Каждому сельсовету план давали. Ночами сидели, бывало, пока всех не охватим. Посыльную по нескольку раз за упрямыми колхозницами гоняли. До сих пор из головы не идет беседа с одной солдаткой. В избе у нее печь да лавки, на дворе коровенка – мослы торчат. И все! Это только в газетах писали гладко, когда рапортовали… А нам ведь подписи были нужны, иначе потом деньги не востребуешь.
Помню высокую рябую колхозницу. Муж у нее на фронте погиб. В избе трое малых детей. Она только что с лесозаготовок вернулась – колхоз посылал. Старшей дочке двенадцать, а двум другим – семь и четыре. Отец младшенькую так и не видел. Первый раз Таисия даже разговаривать не намеревалась. Как стала в дверях, так и не шелохнулась. Зло из нее так и перло. Мы долго ее уговаривали. Председатель колхоза упрашивал. «В лесу, – говорит, – ты на колхозных харчах жила, значит, в доме творожок, маслишко, поди, девчата прикопили. Продашь – смотришь, сколько-то уже погасишь. У других и этого нет». – «Ты свою бабу пошли! Сразу масла набьешь!» – рубанула Таисия. Тут хромой бригадир, что сидел рядом со мной, решил свое ввернуть: «А нам на лесосеке выдали штаны на вате, на бе-е-елой вате, по килограмму хлеба на рыло и газет – сколь хошь кури. Во! С собой еще прихватил!» – «Ну и радуйся», – огрызнулась Таисия и скрылась.
Второй раз ее вызвали – она опять столбом в дверях и нас ровно не видит.
На третий мы уже ополчились. «Ну! Сколько будешь подписывать?» – накинулся председатель. «Нисколько». – «Как так?! Лукерья – и та подписалась! – уколол секретарь. – А у нее и коровы нет». – «У нее и детей нет». – «Девчата у тебя уже помощницы». – «За столом», – пререкалась Таисия. «Последний раз спрашиваю: на сколько подписываешься? – с угрозой смотрел на худущую колхозницу председатель и сжимал небритые костистые скулы до желваков. – Все подписались! Ты одна осталась!» – «Не все!» – «Учти, – погрозил желтым прокуренным пальцем председатель, – летом косить не дам. Тогда за мной побегаешь!» – «Нет у меня денег! – сорвалась на крик Таисия. – Нет!!! Где я их возьму?!» – «А где другие берут?! – вмешался секретарь. – Там и ты бери!» – «Нет у меня денег! – подскочила она к столу – и ну хлестать по столешнице сухими, как хворостины, руками, даже чернильница из толстого стекла заплясала. – Негде мне взять!» – и в рев. «Корова доится?

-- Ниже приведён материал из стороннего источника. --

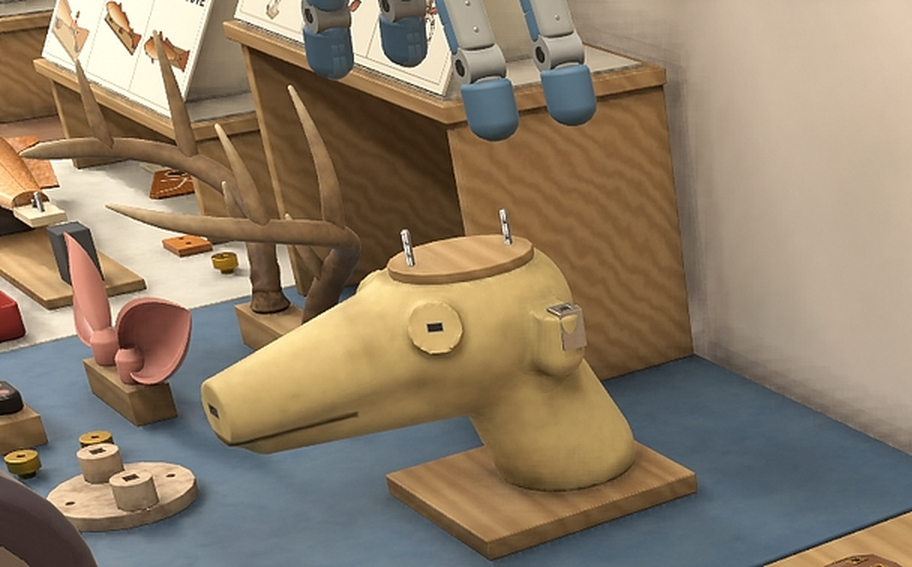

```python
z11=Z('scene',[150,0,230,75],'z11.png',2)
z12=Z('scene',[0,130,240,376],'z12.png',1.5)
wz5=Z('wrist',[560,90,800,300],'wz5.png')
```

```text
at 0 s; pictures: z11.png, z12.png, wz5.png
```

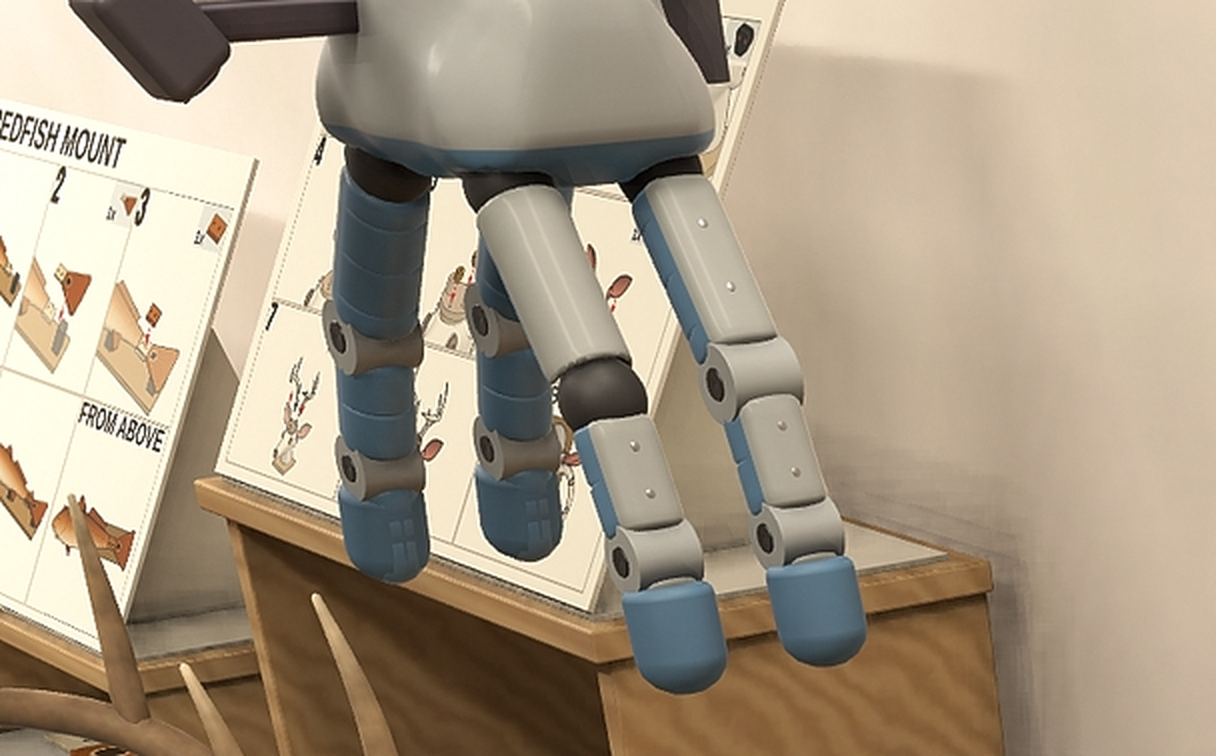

Накопишь творожка! Собьешь маслица! И в Череповец вместе с бабами на саночках! Так и будешь гасить! А как все-то? Народное хозяйство надо восстанавливать! Или ты против политики партии?» – наседал опытный председатель. «Нет!!!» – «Тогда подписывай!!!» – «Не буду!!! – завопила Таисия. – Мне детей кормить нечем!!!» – и начала молотить жилистыми руками по столу. «Нечем?! – вскочил секретарь совета. – А сто двадцать ведер картошки – это тебе что?! Не еда?!» – «Откуда взял?! Сто восемь! – в запале вскрикнула Таисия. – Не буду подписывать!!!» – «Будешь!!! – приподнялся председатель. – Говори, сколько!» – «Нисколько!» – вскочила с лавки уставшая женщина, как пьяная, и заметалась взглядом по углам, вроде выход искала. «Смотри, Таисия! – указал желтым пальцем в потолок председатель. – Хуже себе делаешь!» – «Себе не сделай!» – метнула злой взгляд колхозница и с ревом загремела по расшатанным ступенькам сельсовета. Долго она ходила, плакала.